La première porte sur les relations Nord-Sud, la seconde sur les relations
intra-européennes (Est-Ouest).
La Conférence réunissait des représentants de 23 Commissions. Y participaient également les hôtes du Conseil pontifical Justice et paix et des
Commissions d’Afrique du Sud, du Cameroun, de Jérusalem, du Panama et de
Thaïlande. La session d’étude a porté sur les changements sociaux et économiques en cours dans les pays industrialisés en vue du Sommet social de
Copenhague en mars 1995.
Dans leur déclaration publiée sur Haïti au terme de leur assemblée, les
représentants européens de Justice et Paix saluent le rétablissement de la
légitimité constitutionnelle avec le retour, samedi 15 octobre, du
président Jean-Bertrand Aristide. Exprimant leur solidarité avec le peuple
haïtien, ils demandent que la vérité soit faite sur les violations des
droits de l’homme commises depuis le coup d’Etat.
La déclaration souligne que les organisations de défense des droits de
l’homme en Haïti demandent la création d’une Commission de vérité chargée
de faire la lumière sur les violations de ces droits au cours de ces trois
dernières années et de faire des recommandations quant au jugement des
coupables et des criminels d’un côté, quant aux réparations des victimes de
l’autre. La Conférence européenne des Commissions Justice et Paix fait
sienne cette demande et l’appuiera dans la mesure de ses moyens.
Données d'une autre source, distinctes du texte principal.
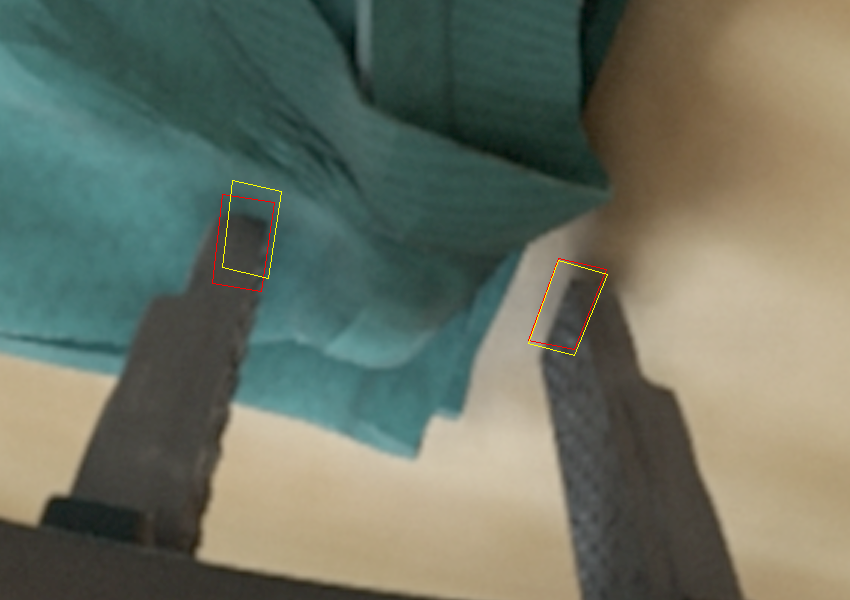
Elle attend des forces militaires présentes actuellement dans le pays qu’elles facilitent cette recherche de vérité.
Appel on ne peut plus clair à l’Eglise
La Conférence rappelle en outre que la réconciliation est le fruit d’un
long processus. «Ce temps n’est pas encore venu en Haïti. Les responsables
des violations des droits de l’homme doivent pouvoir être nommés par leur
nom, avant qu’une réconciliation soit possible».
Les représentants européens de Justice et Paix appellent l’Eglise, en
Haïti et au plan universel, à soutenir le rétablissement de l’Etat de
droit, le respect de la justice, le retour à la paix et à s’abstenir de
toute prise de position qui puisse être interprétée comme une caution apportée aux auteurs du coup d’Etat de 1991, qui a provoqué la mort de 3 à 5
mille personnes. La déclaration de Bruxelles apporte en conclusion son soutien à la Commission Justice et Paix de Haïti, à la Conférence haïtienne
des religieux, aux Pères Montfortains affectés récemment encore par l’assassinat de l’un des leurs, le Père Jean-Marie Vincent, ainsi qu’à tous
ceux qui s’engagent pour bâtir la démocratie et une économie viable en Haïti.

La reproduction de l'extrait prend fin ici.